July 28, 2005 4:11 PM PDT
Google: Microsoft suit a 'charade'
The court filings are part of an increasingly personal spat pitting two of the tech world's titans. Google and Microsoft compete in a number of areas, including Internet search, and are now locking horns over Lee, who was a vice president at Microsoft and founded the software giant's China research lab.
Microsoft sued Google and Lee last week in a Washington state court, claiming Lee was breaking a noncompete promise in his employment agreement by joining Google as head of its new office in China.

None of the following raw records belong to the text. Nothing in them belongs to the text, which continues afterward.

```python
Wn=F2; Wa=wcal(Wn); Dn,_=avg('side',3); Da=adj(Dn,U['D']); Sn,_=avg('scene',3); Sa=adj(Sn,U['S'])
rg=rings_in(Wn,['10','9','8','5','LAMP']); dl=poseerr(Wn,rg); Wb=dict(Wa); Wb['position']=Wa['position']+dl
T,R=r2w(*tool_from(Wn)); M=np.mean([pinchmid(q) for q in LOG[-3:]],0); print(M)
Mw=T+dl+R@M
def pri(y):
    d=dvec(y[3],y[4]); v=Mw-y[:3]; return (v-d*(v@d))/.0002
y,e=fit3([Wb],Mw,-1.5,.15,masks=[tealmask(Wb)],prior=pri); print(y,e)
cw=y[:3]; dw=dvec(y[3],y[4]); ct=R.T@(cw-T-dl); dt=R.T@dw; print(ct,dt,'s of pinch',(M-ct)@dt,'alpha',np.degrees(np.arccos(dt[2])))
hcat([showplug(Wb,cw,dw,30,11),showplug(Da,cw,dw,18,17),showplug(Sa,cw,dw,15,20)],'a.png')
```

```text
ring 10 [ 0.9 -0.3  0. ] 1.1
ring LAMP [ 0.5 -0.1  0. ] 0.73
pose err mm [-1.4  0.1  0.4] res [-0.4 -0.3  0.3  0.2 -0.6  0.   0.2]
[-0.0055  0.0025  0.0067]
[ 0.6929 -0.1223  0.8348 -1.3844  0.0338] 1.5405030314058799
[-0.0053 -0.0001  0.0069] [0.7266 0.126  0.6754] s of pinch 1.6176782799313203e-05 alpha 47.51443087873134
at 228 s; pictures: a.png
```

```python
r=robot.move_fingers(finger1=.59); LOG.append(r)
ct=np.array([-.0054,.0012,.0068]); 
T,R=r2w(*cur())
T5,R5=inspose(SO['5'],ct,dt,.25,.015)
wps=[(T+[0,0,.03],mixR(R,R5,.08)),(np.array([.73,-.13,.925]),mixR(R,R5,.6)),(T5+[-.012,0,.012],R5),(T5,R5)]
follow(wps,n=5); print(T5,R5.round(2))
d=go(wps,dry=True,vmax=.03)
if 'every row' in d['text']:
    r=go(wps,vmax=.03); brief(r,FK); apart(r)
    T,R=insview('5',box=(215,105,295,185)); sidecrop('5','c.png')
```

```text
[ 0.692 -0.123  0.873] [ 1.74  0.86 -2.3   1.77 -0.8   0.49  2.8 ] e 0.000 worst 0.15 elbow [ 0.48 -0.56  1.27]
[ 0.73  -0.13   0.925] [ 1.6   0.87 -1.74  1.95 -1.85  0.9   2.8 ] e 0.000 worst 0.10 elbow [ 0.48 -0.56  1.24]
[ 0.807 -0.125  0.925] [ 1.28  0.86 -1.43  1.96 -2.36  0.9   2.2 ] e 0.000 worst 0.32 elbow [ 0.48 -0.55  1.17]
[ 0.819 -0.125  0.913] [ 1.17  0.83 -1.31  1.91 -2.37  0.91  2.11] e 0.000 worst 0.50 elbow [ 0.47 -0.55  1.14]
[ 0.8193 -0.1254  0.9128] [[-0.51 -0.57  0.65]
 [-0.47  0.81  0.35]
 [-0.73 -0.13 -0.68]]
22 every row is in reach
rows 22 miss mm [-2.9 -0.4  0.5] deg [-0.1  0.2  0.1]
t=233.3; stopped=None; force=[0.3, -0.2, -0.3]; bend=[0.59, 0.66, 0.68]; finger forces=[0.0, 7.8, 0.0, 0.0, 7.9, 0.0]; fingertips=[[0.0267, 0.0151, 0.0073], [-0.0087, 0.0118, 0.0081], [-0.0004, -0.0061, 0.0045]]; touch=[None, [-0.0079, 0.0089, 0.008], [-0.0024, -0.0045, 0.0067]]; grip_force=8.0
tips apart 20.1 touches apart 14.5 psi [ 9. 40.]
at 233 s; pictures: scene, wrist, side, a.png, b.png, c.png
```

"This lawsuit is a charade," Google and Lee said in court documents filed before a Wednesday hearing in Seattle. "Indeed, Microsoft executives admitted to Lee that their real intent is to scare other Microsoft employees into remaining at the company."
In another filing this week, Lee claims that Microsoft Chairman Bill Gates in a July 15 meeting told him, "Kai-Fu, (CEO) Steve (Ballmer) is definitely going to sue you and Google over this. He has been looking for something just like this, someone at a VP level to go to Google. We need to do this to stop Google."
Last week, Google said it had hired Lee to lead a new research and development center in China and serve as president of its Chinese operations.
In its suit, Microsoft said Lee's move "may also violate, or threatens to violate, Lee's other contractual obligations, such as his promises to maintain in strict confidence Microsoft confidential, proprietary and trade secret information."
Microsoft also asked the court for a temporary restraining order "to prevent the actual and substantial injury that will result if Dr. Lee is allowed to violate his noncompetition promises."
The court is expected to issue a ruling on Microsoft's motion for a temporary restraining order Thursday.
Google and Lee contend that Lee is not doing anything at Google that would compete with what he did at Microsoft.
Google and Lee also asked a California court to declare Microsoft's noncompete provision invalid.
Google appears to be taking advantage of a California rule that frowns on noncompete contract clauses, and a war over courtroom jurisdiction could loom.